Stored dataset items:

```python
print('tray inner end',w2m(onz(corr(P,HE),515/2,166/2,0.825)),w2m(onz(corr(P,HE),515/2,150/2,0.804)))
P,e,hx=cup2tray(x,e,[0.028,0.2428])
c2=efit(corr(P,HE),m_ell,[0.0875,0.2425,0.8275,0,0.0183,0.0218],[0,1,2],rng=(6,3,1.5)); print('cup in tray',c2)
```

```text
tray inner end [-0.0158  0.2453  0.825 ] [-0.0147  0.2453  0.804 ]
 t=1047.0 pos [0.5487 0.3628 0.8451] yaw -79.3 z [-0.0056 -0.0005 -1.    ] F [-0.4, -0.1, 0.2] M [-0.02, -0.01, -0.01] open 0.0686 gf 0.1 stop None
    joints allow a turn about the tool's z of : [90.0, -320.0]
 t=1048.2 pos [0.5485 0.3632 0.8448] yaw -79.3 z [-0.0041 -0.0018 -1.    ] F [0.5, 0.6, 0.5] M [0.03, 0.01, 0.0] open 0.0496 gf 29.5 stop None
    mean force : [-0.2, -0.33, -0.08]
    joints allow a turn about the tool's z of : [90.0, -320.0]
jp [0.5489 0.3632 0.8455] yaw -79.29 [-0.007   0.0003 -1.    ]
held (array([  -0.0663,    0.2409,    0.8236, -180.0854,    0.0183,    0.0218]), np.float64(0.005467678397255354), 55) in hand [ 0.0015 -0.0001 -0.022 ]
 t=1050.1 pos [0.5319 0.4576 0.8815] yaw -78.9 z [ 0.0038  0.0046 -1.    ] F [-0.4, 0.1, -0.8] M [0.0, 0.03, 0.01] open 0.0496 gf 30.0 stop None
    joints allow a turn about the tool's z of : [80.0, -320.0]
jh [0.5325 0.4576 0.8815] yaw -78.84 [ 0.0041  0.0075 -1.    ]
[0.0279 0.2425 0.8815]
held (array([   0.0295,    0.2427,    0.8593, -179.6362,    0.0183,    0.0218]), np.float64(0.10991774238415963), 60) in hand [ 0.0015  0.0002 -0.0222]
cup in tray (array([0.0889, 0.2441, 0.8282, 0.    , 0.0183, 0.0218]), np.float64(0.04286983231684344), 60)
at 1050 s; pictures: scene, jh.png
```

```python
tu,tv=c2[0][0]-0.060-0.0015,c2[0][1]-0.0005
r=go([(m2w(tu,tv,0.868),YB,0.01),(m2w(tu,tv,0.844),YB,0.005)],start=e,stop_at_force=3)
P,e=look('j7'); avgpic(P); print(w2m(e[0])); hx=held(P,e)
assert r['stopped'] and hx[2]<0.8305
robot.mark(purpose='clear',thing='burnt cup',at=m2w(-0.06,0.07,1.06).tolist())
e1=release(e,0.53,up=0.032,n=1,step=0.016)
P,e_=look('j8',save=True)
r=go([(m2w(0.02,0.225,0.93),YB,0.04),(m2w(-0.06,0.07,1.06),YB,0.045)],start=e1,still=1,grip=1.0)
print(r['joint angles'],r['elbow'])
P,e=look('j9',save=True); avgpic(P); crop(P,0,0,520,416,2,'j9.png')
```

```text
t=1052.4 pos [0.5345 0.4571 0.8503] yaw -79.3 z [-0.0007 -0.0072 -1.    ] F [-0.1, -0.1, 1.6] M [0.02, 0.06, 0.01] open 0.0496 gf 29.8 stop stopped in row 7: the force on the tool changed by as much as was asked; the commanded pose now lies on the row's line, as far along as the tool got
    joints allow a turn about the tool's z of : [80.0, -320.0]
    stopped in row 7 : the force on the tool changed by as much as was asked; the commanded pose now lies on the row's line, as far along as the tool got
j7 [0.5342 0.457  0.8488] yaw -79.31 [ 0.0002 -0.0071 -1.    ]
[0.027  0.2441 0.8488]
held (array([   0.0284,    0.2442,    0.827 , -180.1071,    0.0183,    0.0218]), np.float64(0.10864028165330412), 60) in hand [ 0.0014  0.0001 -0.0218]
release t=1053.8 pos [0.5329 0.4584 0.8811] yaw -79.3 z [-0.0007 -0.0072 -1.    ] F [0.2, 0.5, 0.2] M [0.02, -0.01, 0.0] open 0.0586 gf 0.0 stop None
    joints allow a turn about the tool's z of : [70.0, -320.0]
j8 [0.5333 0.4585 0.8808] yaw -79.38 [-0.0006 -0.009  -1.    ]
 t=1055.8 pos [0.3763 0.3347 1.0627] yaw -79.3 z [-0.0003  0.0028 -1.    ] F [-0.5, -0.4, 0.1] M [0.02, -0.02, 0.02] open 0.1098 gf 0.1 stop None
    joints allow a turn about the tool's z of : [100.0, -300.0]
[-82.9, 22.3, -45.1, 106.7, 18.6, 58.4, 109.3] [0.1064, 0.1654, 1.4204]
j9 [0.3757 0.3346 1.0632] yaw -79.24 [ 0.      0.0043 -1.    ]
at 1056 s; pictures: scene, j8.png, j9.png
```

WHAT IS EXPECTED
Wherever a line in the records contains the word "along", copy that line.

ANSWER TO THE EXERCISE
t=1052.4 pos [0.5345 0.4571 0.8503] yaw -79.3 z [-0.0007 -0.0072 -1.    ] F [-0.1, -0.1, 1.6] M [0.02, 0.06, 0.01] open 0.0496 gf 29.8 stop stopped in row 7: the force on the tool changed by as much as was asked; the commanded pose now lies on the row's line, as far along as the tool got
    stopped in row 7 : the force on the tool changed by as much as was asked; the commanded pose now lies on the row's line, as far along as the tool got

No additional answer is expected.